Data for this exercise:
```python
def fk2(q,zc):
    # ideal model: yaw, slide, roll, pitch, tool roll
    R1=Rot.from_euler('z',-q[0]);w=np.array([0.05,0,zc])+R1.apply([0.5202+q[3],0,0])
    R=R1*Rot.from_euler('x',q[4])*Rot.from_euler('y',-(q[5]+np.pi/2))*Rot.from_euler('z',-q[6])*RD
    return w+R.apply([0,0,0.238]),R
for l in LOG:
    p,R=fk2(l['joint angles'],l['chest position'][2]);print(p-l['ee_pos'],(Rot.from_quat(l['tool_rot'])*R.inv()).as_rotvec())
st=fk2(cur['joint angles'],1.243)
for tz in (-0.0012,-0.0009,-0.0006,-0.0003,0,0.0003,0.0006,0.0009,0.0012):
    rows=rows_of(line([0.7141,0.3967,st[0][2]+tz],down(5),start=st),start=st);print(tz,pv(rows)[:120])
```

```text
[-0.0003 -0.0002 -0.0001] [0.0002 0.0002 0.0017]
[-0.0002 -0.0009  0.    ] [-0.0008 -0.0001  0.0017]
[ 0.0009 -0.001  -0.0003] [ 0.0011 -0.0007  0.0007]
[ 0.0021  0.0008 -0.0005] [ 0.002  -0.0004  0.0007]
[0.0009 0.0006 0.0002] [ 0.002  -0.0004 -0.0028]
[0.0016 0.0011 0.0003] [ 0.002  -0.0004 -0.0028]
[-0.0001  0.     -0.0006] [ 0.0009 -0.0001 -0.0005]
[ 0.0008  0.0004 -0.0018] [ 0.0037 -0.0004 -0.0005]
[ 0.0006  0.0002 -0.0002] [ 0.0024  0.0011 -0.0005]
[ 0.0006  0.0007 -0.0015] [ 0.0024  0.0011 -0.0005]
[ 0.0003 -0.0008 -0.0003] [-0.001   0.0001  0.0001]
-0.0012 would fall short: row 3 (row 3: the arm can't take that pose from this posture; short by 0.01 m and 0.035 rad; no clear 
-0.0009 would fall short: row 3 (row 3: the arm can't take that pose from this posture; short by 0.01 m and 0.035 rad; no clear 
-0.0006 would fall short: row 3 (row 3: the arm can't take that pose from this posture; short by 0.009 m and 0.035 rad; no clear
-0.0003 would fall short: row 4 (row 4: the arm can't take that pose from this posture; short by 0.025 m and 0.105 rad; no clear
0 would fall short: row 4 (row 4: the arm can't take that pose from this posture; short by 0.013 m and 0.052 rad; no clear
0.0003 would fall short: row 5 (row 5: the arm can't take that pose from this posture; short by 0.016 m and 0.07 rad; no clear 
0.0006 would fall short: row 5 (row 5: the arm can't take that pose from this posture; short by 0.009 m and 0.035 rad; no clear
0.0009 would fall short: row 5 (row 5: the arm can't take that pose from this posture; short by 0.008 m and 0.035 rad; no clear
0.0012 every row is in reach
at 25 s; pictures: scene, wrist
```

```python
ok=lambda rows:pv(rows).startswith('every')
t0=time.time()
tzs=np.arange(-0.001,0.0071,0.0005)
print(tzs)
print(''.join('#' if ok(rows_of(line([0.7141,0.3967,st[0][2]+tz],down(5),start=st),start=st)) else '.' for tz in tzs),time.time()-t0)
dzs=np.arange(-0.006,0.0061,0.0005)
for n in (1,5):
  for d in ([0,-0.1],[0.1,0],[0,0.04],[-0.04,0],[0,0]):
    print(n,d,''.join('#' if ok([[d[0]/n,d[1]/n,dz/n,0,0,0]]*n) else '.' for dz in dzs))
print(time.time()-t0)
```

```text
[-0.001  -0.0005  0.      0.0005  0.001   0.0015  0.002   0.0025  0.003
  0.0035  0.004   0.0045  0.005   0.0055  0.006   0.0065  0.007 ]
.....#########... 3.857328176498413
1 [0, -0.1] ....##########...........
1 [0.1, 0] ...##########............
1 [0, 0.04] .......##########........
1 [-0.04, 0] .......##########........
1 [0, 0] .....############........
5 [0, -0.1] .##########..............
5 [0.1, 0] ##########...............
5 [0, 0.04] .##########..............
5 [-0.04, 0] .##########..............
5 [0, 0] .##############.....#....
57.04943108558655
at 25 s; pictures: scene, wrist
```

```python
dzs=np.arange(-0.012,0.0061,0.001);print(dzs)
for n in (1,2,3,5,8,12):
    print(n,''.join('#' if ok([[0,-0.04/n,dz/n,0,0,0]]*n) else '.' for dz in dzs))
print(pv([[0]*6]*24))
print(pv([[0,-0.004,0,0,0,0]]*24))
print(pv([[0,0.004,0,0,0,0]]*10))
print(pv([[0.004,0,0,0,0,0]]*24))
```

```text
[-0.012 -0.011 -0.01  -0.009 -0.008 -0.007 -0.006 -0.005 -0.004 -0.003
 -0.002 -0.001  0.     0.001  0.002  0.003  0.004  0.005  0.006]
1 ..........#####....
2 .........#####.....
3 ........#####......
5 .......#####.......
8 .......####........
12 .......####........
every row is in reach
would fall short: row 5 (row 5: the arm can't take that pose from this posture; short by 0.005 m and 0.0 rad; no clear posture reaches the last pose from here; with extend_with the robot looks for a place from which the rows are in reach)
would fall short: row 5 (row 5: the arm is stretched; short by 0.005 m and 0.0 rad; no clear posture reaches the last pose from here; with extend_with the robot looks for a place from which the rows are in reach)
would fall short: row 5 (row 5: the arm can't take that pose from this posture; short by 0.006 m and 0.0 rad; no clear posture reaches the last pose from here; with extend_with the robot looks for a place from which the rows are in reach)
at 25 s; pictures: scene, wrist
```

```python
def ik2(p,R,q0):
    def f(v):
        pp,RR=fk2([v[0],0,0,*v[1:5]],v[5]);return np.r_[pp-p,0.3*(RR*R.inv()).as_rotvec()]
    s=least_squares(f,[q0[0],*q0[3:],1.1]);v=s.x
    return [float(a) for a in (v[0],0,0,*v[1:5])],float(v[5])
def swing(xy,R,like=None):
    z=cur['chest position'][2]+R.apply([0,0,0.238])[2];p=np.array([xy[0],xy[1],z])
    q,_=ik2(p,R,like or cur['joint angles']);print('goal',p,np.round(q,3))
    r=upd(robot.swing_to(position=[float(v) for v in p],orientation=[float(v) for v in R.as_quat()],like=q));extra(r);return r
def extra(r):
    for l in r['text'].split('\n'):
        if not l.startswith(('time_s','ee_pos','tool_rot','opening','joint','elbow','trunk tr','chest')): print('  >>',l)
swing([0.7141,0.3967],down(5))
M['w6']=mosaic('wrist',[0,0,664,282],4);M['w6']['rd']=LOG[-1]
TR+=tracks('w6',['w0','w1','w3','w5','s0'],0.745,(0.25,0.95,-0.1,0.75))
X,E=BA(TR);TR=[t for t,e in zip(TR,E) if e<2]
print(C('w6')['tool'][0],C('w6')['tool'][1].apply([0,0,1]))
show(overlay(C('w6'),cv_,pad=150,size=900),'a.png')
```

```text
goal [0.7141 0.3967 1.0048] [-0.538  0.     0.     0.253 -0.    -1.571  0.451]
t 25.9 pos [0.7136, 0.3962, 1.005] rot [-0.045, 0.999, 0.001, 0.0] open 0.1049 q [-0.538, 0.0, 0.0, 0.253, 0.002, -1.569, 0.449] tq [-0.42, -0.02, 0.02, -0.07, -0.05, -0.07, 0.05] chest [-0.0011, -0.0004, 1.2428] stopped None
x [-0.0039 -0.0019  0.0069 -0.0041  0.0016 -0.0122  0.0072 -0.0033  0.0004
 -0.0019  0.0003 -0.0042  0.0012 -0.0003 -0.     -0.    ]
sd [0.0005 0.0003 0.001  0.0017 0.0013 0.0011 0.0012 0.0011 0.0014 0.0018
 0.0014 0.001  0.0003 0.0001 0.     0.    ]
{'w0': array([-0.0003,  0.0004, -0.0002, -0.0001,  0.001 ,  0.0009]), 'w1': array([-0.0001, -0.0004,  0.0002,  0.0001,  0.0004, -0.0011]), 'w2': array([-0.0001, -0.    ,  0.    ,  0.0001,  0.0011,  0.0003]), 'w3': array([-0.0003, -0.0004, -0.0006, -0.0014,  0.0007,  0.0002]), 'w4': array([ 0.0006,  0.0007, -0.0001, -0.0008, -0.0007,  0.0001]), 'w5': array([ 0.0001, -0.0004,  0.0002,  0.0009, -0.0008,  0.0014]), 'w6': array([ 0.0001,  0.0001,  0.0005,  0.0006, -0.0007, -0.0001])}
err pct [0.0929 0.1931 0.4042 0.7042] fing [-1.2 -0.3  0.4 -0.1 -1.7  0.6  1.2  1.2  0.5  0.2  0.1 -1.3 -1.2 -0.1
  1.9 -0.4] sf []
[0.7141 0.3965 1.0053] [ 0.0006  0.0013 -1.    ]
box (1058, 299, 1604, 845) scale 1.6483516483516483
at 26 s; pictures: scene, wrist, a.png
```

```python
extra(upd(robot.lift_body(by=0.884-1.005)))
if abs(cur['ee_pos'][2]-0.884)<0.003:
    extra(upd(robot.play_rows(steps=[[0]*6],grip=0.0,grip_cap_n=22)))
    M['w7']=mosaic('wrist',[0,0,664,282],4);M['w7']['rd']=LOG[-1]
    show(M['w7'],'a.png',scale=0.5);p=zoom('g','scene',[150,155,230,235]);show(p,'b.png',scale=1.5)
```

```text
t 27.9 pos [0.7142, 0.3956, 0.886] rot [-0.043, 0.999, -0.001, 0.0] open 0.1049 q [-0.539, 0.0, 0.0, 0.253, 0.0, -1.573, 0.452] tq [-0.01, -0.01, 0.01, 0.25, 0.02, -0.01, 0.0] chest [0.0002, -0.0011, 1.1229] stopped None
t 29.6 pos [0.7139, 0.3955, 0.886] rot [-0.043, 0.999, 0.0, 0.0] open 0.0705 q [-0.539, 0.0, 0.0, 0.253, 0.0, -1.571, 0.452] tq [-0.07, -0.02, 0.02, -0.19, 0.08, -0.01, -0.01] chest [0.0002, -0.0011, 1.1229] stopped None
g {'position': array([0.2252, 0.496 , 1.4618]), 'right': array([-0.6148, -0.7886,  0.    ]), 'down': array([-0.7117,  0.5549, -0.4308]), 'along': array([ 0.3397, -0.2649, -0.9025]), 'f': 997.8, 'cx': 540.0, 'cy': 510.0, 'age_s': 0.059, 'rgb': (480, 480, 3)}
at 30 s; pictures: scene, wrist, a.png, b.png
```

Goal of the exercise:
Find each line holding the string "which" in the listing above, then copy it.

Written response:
would fall short: row 5 (row 5: the arm can't take that pose from this posture; short by 0.005 m and 0.0 rad; no clear posture reaches the last pose from here; with extend_with the robot looks for a place from which the rows are in reach)
would fall short: row 5 (row 5: the arm is stretched; short by 0.005 m and 0.0 rad; no clear posture reaches the last pose from here; with extend_with the robot looks for a place from which the rows are in reach)
would fall short: row 5 (row 5: the arm can't take that pose from this posture; short by 0.006 m and 0.0 rad; no clear posture reaches the last pose from here; with extend_with the robot looks for a place from which the rows are in reach)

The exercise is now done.